To assess the impact of factors that can aid in MP removal, control experiments were set up. The method of agitation and capture medium were compared with ① manually shaking with oil, ② using a magnetic stirrer at 250 r∙min−1 with oil, ③ using a magnetic stirrer at 500 r∙min−1 with oil, and ④ using bubbles with no oil. As shown in Fig. 3, the removal efficiency decreased with an increase in MP density for all removal methods. This finding is most apparent in the comparison of the bubble removal methods with and without oil capture. When no oil was employed to capture MPs, the removal efficiencies of the three densest MPs (i.e., PA66, PET, and PVC) did not exceed 2.5%; however, when oil was employed, approximately 98% removal was achieved. In both instances, the bubbles forced the MPs to the surface but, when oil was absent in the control experiment and the aerator was turned off, the MPs sank back to the base of the column—meaning that capture from the surface could not occur.
The remaining three control experiments examined how the method of agitation impacts capture. The manually shaken method was based upon work by Mani et al. [39]; it generated very vigorous mixing, resulting in an emulsion. The formation of an emulsion was disadvantageous in this work, due to the long settling time required for the oil layer to reform and the presence of oil on the sides of the vessel following agitation. The degree of mixing was varied using a magnetic stirrer with stirring speed of 250 and 500 r∙min−1. These two speeds were selected because they did not break the oil down into small droplets, avoiding the formation of an emulsion (Figs. S8 and S9 in Appendix A). The 250 r∙min−1 mixing speed maintained a uniform oil layer, whereas 500 r∙min−1 generated some larger oil droplets that broke off from the main oil structure. The removal efficiencies of these control methods were much less than that of the bubble and oil method (Fig. 3).
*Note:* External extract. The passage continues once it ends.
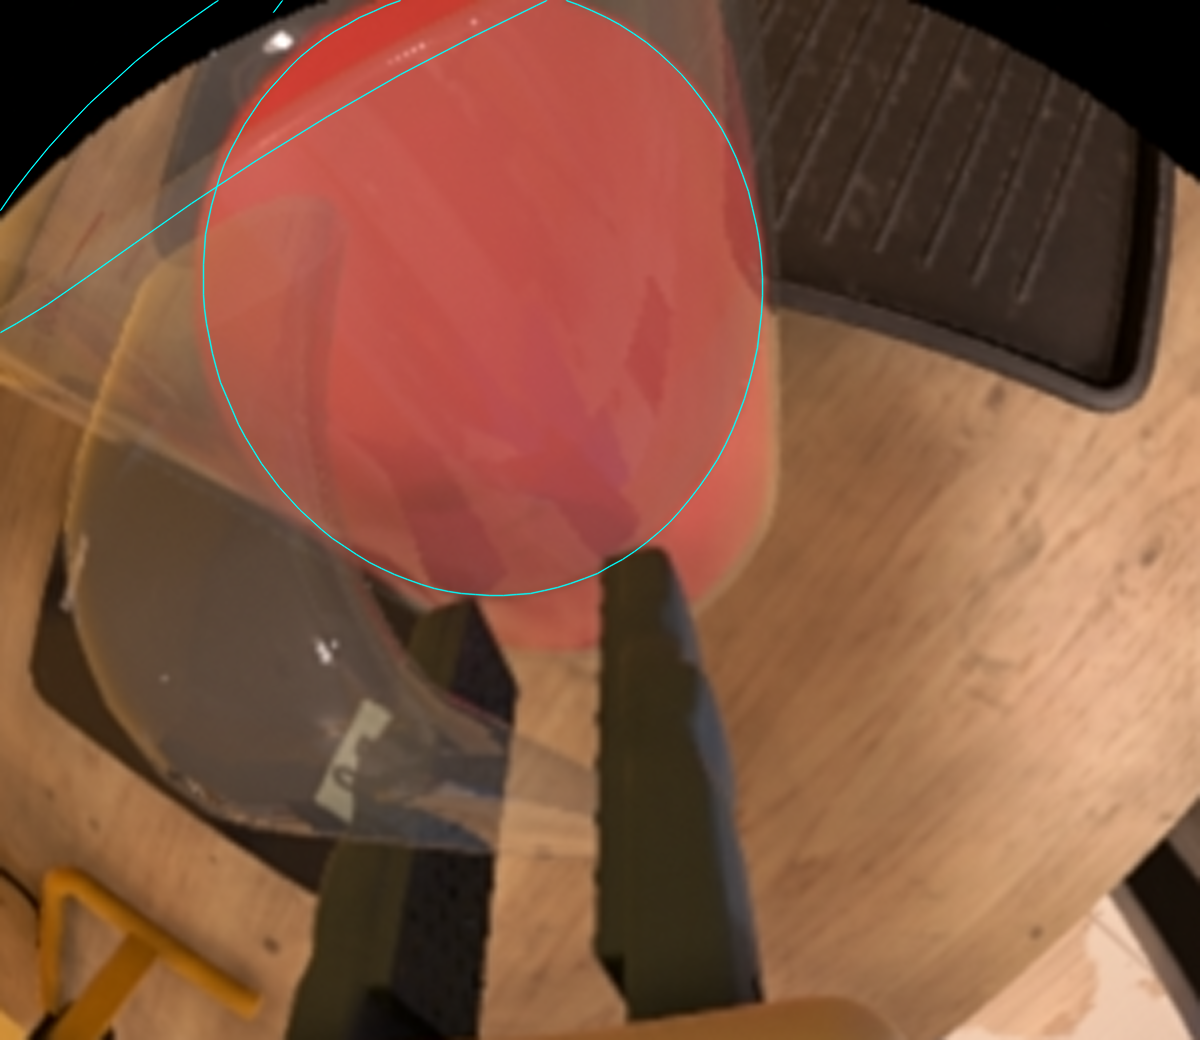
To indicate the significance of the difference between these methods, statistical analysis was undertaken using Prism software utilizing two-way analysis of variance with multiple comparisons [77]. Variation in the removal method had little significance for MPs less dense than water (i.e., LDPE and PP); it was only when the least vigorous type of mixing—that is, the 250 r∙min−1 magnetic stirrer—was employed that significant variance was observed (Table S1). As the density of the MPs increased, the type of mixing generated P values of < 0.0001. The improved removal efficiencies for all MPs when using the bubble and oil method are due to the constant upward force transporting the MPs to the surface of the water, where they mix with the oil layer. With manual shaking and 500 r∙min−1 mixing, instead of the single large oil layer in the proposed method, numerous small oil droplets formed due to the vigorous type of mixing; as a result, the MPs had less of an affinity to move into the oil phase. This issue was not crucial with the lower density MPs, as these MPs remained at the surface of the water, which was in constant contact with the oil layer. However, the type of mixing employed is important for the denser MPs, with the mixing induced from bubbles proving to be superior.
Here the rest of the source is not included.